夏休みに入り、日本の教育現場で奮闘される先生方はいかがお過ごしでしょうか。多くの方がほっと一息ついていることでしょう。しかし、中には「1学期はうまくいかなかった」「2学期は大丈夫だろうか」と不安を抱えている方もいるかもしれません。そんな先生方に向けて、学校改善に尽力し、”ブルドーザーマキコ”として知られる元中学校長の森万喜子氏が、この夏を充実させるためのメッセージを贈ります。
私が初めて教職に就き、夏休み初日を迎えた時、「1学期を生き延びた!」と心から安堵したことを今でも鮮明に覚えています。その20年以上後、教頭として初めての夏休み初日にも、同じ言葉が口をついて出ました。
初めて教壇に立ち、あるいは初めて学級担任を受け持った若手の先生方、4月からの3カ月半はまるで永遠のように長く感じられたのではないでしょうか。慣れない環境で右往左往し、思い通りにならずに悔しい思いをしたり、自分なりに工夫したことに対して上司や先輩から注意を受けたり。子どもたちや保護者から厳しい言葉を投げかけられたり、複数の先輩教員からそれぞれ異なる助言を受け、どうしたらいいか分からなくなったり。そして、日曜日の夕方になると憂鬱な気分になる…これらは私自身が初任者の時に体験したことですが、皆さんも同じような経験をされたかもしれません。
楽しかった思い出はすぐに薄れてしまいますが、辛い経験はなかなか忘れられないものです。だからこそ、今でも若手の先生方を見ると「困ってない?辛いこと、ない?」とおせっかいな気持ちになってしまいます。ともあれ、夏休みまでの激動の日々を「サバイブ」した皆さんに、心からの労いと「よく頑張ったね!」の言葉を贈ります。そして、この夏休みを心身ともに健康に過ごし、秋からも元気に進んでいけるよう、私からいくつかのメッセージを贈らせてください。

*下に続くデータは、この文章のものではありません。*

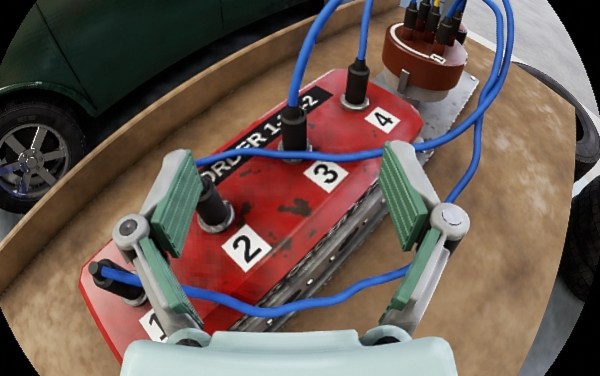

森万喜子氏が教員としての経験を語る様子。先生の働き方改革と心身の健康維持の重要性を示す。
夏休みで心身の回復を最優先に
ワーク・ライフバランスの代表取締役社長である小室淑恵氏は、著書『労働時間革命 残業削減で業績向上!その仕組みがわかる』の中で、慶応義塾大学の島津明人教授の研究結果を紹介しています。その研究によると、「人間の脳が集中力を発揮できるのは目覚めてから13時間以内で、集中力の切れた脳は酒気帯びと同程度、さらに15時間を過ぎた脳は酒酔い運転と同じくらいの集中力しか保てない」とされています。
「朝、何時に起きていますか。そして何時まで仕事していますか」と尋ねると、多くの学校の先生方は13時間を大きく超え、夜遅くまで職員室で採点業務や教材作成に当たっている実態があります。中学校勤務だった私は、部活動を終えた18時頃からパソコンに向かう先生方の姿を日常的に見ていました。その時点ですでに勤務時間終了から1時間15分が経過しているわけです。子どもたちのテストやレポートが酒気帯び状態の教員によって採点されるのは、子どもの立場としても困るでしょう。さらには、集中力を欠いた状態で車を運転して自宅に帰るのは、非常に危険な行為です。

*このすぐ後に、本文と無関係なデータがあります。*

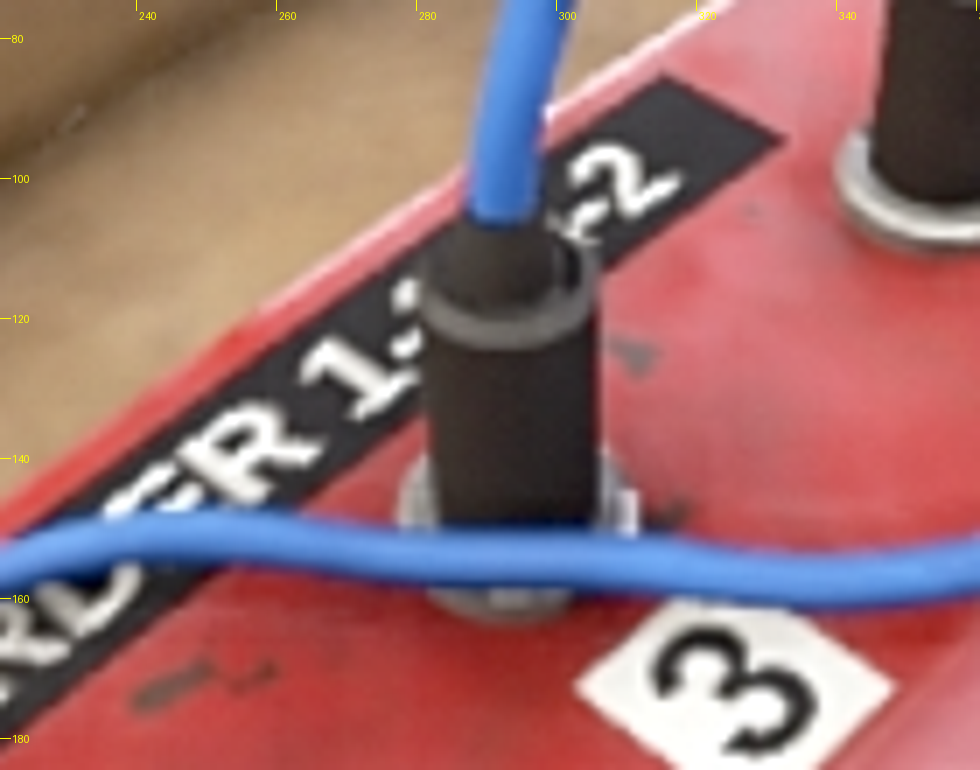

教育研究家の妹尾昌俊氏も、公立小学校の教員の約4割が不眠症傾向にあるという論文※を示し、この状況に警鐘を鳴らしています。「学校の働き方改革」という言葉は世間によく知られるようになりましたが、いまだに一人ひとりの先生が両手に持ちきれないほどの仕事を持ち、背中にも抱え込み、どれも消化しきれずに翌日に持ち越している状況が続いています。
まずは、夏休みはしっかりと睡眠を取り、心と体を休めることに専念しましょう。ショートスリーパーだと自負している人でも、短い睡眠では身体の疲れは取れても、メンタルの疲労回復には至らないことが多いようです。精神的に疲れていると、些細なことでイライラしてしまい、つい言い過ぎてしまう。そのことで自己嫌悪に陥り、眠れなくなる。そして、翌日もすっきりしない…という悪循環は、誰もが経験したことがあるのではないでしょうか。

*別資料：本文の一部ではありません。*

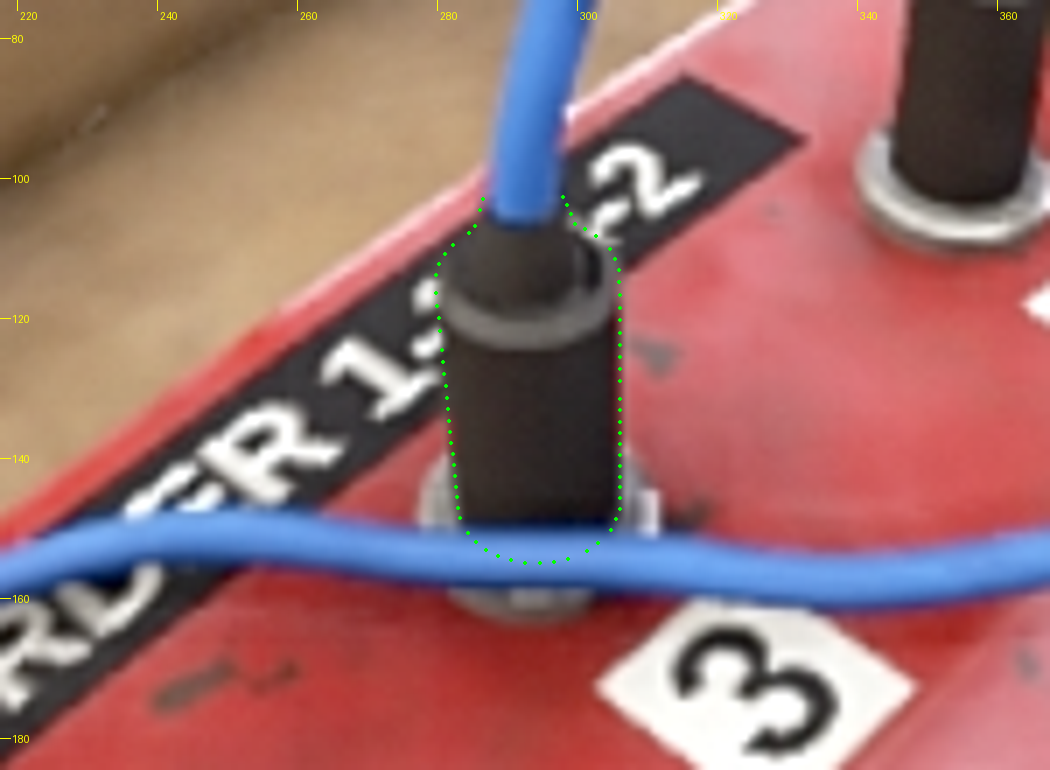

疲れを侮るべからず。そして、自分を過信しないことが大切です。私は長い教員生活の中で、20代、30代、40代、50代と、一緒に働く大切な仲間を突然の病気や事故で失った経験があります。残されたご家族の深い悲しみを思うと、胸が締め付けられます。どうか、ご自身の心身の健康を最優先に考えてください。
元中学校長の森万喜子氏。教職の多忙さから地域や家族への配慮がおろそかになった経験を語る姿。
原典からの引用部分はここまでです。